The U.S. Securities and Exchange Commission has issued a rare no-action letter confirming that tokens distributed by DoubleZero, a decentralized physical infrastructure (DePIN) project, fall outside the scope of federal securities laws.

The letter, released on Sept. 29 by the SEC’s Division of Corporation Finance, stated that the agency would not recommend enforcement if DoubleZero’s programmatic transfers of its native 2Z token proceed under the conditions described by the company’s counsel in its Sept. 25 submission.

In that submission, DoubleZero’s legal team explained that the 2Z token is not designed as an investment vehicle but as a functional reward within its network. “Upon launch, 2Z tokens will be offered and sold to Network participants in two ways: (i) as compensation to Network Providers for their provision of high-performance network connectivity, and (ii) as compensation to Resource Providers for their calculation of Provider Payment amounts,” the filing stated.

The Foundation argued that these “Programmatic Transfers” are integral to the protocol’s operation and “are not required to be registered under the Securities Act,” nor should 2Z “be registered as a class of equity securities under the Securities Exchange Act.”

DePIN projects, like DoubleZero, represent a growing sector of blockchain innovation, using token incentives to coordinate contributions of physical resources such as storage, bandwidth, mapping data, or energy — 2Z tokens, for example, will be distributed as “programmatic transfers” to participants providing connectivity or performing network calculations.

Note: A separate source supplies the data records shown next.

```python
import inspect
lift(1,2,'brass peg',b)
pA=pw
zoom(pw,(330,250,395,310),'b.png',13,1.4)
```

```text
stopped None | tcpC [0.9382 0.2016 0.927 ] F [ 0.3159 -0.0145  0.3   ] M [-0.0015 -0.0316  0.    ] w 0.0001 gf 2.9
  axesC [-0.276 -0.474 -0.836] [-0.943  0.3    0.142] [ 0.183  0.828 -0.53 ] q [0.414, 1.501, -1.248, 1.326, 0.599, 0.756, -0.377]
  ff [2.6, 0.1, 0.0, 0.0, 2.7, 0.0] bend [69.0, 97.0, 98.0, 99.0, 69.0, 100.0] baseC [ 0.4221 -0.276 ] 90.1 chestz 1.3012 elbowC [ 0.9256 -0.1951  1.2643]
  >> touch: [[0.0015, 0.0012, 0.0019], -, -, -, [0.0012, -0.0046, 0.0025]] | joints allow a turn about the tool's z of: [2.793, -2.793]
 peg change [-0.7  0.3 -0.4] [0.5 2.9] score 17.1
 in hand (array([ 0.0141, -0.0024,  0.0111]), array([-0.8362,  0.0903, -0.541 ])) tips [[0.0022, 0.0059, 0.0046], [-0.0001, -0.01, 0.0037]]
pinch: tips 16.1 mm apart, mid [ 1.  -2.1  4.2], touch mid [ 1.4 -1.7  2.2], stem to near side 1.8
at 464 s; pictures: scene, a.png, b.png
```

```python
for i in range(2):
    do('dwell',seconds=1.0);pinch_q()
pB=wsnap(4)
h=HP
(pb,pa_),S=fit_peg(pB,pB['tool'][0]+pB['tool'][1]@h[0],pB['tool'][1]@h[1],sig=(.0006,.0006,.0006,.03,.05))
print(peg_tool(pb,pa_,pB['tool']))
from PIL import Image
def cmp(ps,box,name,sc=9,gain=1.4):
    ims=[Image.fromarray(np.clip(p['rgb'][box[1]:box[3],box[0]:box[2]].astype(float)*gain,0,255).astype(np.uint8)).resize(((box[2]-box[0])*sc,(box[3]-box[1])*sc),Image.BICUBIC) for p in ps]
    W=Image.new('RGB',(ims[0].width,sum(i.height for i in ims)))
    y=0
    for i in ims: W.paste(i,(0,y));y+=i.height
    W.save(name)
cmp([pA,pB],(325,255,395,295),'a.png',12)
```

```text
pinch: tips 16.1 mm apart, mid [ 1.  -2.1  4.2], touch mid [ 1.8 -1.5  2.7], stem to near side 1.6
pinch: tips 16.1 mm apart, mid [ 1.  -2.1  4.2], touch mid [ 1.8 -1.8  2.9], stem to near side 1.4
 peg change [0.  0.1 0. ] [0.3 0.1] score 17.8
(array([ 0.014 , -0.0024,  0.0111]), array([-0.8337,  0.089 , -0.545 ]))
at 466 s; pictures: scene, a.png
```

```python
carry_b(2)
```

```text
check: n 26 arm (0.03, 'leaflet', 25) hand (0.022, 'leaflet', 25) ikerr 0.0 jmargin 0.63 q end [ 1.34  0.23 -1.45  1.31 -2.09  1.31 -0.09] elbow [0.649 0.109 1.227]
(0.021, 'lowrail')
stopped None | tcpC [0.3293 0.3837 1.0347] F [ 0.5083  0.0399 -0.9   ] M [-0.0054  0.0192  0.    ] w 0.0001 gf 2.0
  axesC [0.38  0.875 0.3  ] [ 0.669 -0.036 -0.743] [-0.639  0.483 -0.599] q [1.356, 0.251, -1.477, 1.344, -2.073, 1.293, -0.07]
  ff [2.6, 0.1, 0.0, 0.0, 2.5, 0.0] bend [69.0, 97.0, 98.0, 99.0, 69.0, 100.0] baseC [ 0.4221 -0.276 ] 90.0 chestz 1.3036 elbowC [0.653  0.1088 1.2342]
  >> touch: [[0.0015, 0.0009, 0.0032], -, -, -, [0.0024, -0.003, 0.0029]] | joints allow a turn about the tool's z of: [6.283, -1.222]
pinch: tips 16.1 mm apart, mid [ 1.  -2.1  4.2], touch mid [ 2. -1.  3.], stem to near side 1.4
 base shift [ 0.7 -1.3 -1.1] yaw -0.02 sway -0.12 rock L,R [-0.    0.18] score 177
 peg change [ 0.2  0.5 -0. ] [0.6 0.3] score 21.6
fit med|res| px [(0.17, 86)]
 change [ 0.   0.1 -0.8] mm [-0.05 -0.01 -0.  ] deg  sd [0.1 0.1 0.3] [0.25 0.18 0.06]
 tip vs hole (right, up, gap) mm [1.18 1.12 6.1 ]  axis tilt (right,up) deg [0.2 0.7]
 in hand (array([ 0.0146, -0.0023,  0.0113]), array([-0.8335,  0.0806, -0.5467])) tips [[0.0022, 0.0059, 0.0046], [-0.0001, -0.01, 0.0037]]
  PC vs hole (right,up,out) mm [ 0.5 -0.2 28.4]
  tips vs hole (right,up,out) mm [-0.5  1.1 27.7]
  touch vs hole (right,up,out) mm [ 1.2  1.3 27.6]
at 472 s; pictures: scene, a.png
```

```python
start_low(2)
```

Commissioner Hester Peirce commented that this structure separates DePIN tokens from traditional fundraising models often subject to the Howey Test — the legal framework used to determine whether an asset qualifies as a security.

“These tokens are neither shares of stock nor promises of profits from others’ efforts,” she stated, describing them instead as “functional incentives” for infrastructure growth. She said that classifying them as securities “would suppress the growth of networks of distributed providers of services.”

DoubleZero general counsel Mari Tomunen echoed her view, stating: “When the value of the token comes from other network participants’ work, Howey simply does not apply.”